そもそも義実家の近くには夫の兄家族がいるのだ。息子2人ともずっと手元に置いておかないと気が済まないのだろうか?少なくとも、私は嫌われ尊重されていなかった訳だから側にいなくなっても当たり前じゃないか。夫の今の家族は私と子供。そんなふうに思っていた。

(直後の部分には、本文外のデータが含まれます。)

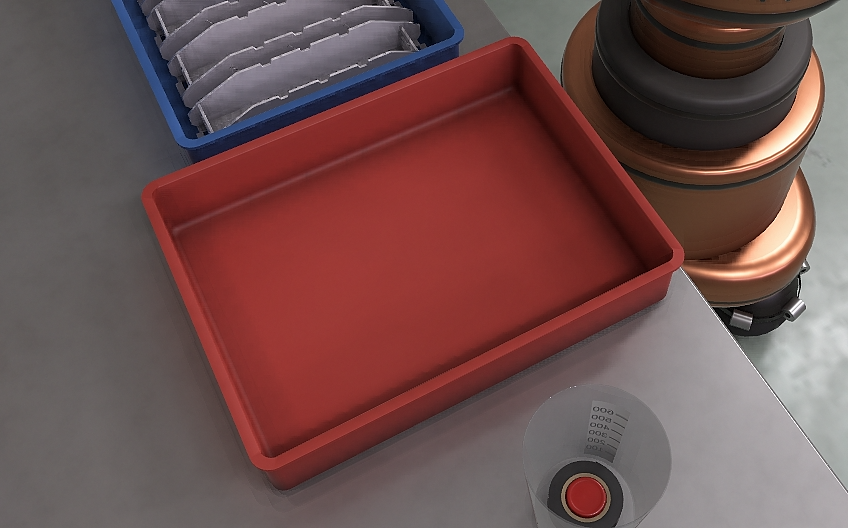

私の母が生きていたら、義母のことをなんと言うだろうとふと考えることがある。
母は義母とは全く違うタイプで、お茶目だが人から頼りにされ、でも群れるわけでもなく余計なことも言わないクレバーな人だった。
今でも姉に、私の中で薄れている母がどんな人だったか尋ねると「非の打ち所がないひと」と答える。まさにそんな人。嫌味を使わずに人を気持ちよく動かすことができる人だった。(人を使うとかではなく、共感させる力がある。)
病気をしていたので父方の田舎へはほとんど帰ることができなかったが、そんな中でも親戚関係は良好で好かれていた。相手の気持ちを察し配慮することに長け、自分が病気で苦しいのに周りに気を遣えるひとだったのだ。とても無理だと思うがそんな母親になりたいと思っていた。

神様は不公平だ。
なぜ母があんなにも早く死んだのか。

夫はもういない。子供がいるから難しいかもしれないが、成長とともに義実家との付き合いはフェードアウトしていきたい。
亡き息子の残した孫に会いたい気持ちは勿論わかるが、私が毎日暇してるとか何か勘違いしているのか、これまでなかった「子供を連れて泊まりに来い」や「夏は一緒に旅行へ行こう」などと口に出して求められるようになった。なぜ?と吐きそうになった。私にとっては地獄なのに。
あなたの息子さんが自死したため、結婚後は専業主婦をしていたけど働きに出なくてはいけなくなったし、土日は子供の習い事で試合や当番もあってバタバタだ。当たり前だが、ひとりですべてやらなくてはいけないのだからあなた達に会う暇があるなら家のことをやりたいし、休息したい。そういう気持ちを汲めないのがさすが義母だと思った。義母の傘下ではないので解放してください。

何度も「自死したせいで」というフレーズを使っている自分に嫌気がさす。夫には申し訳ない気持ちだ。でも夫のことを想わない日は1日もない。多分一生そう。それが供養だとも思う。

だけど自己中な人は嫌いだ。
期待してしまっていた人なら尚更。